Asked why the US would be interested, Hosaka said corruption concerns anyone with commercial interests in the Philippines. "I believe anybody would be interested in any corruption issue regardless of whether or not you're a Filipino, or you're a foreigner, because they are partners."
"They have commercial interests. So naturally, they would want to know what the ICI will be doing as far as these projects are concerned," Hosaka said.
There was no offer of US assistance, Hosaka said.
The ICI is currently investigating some 421 non-existent projects that were included in the national budget in past years — the type called "ghost" projects — while working to review a massive inventory of 238,200 infrastructure projects from the Department of Public Works and Highways.

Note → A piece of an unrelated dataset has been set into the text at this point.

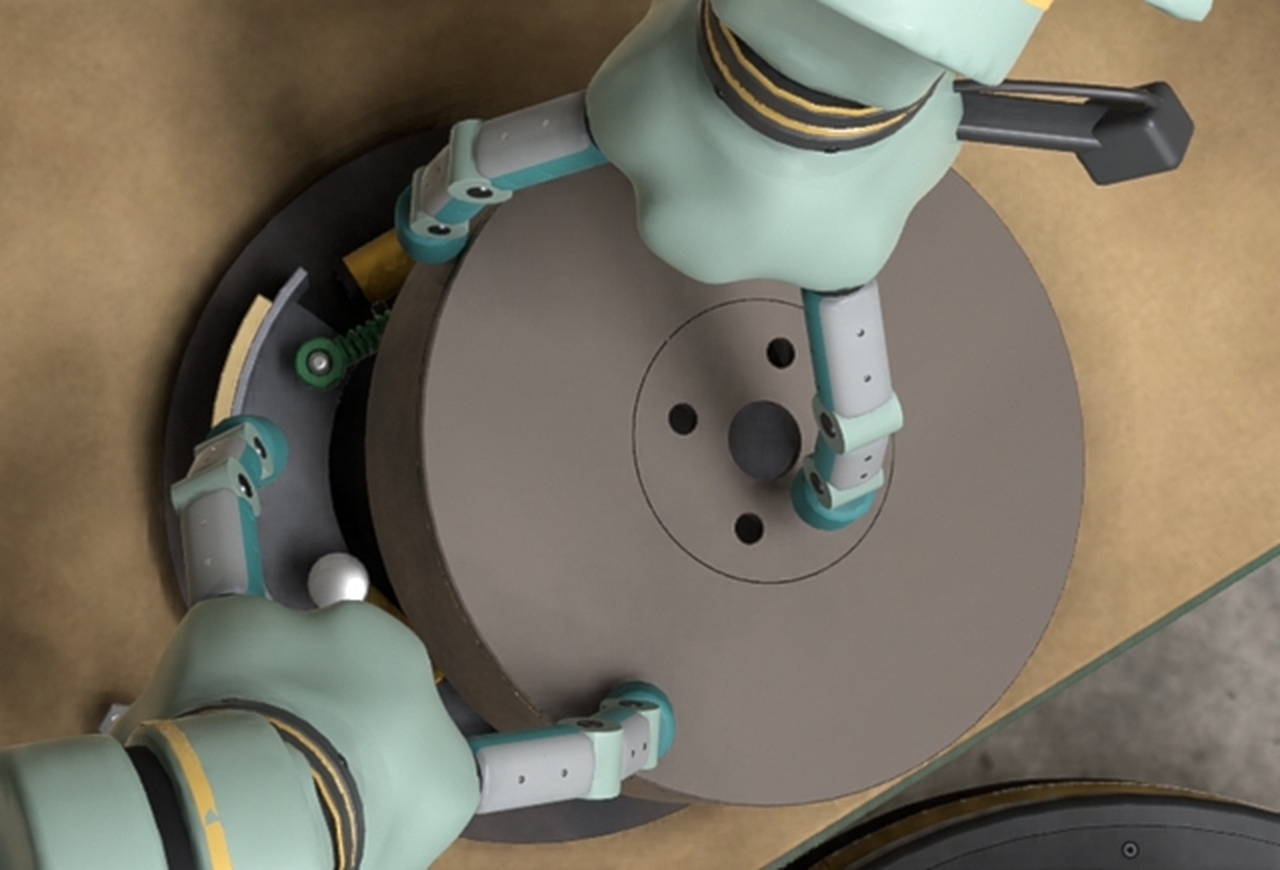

The massive number of projects up for review has required the ICI to divide its work to "fit the current capacity," Hosaka said.
"So now we are getting more capacitated, meaning more and more people, more systems, more direction of the investigation of the ICI, we will gradually achieve what we need to do," Hosaka said.
Yesterday, the ICI met with government agencies to plan its next steps in recovering assets from personalities involved in the current flood control scandal.
A rough estimate of how much can be recovered, according to Hosaka, is based on how much the Anti-Money Laundering Council has frozen in relation to the investigations: P5 billion in approximately 2,800 accounts.
"As we go along, it's going to be bigger," Hosaka said.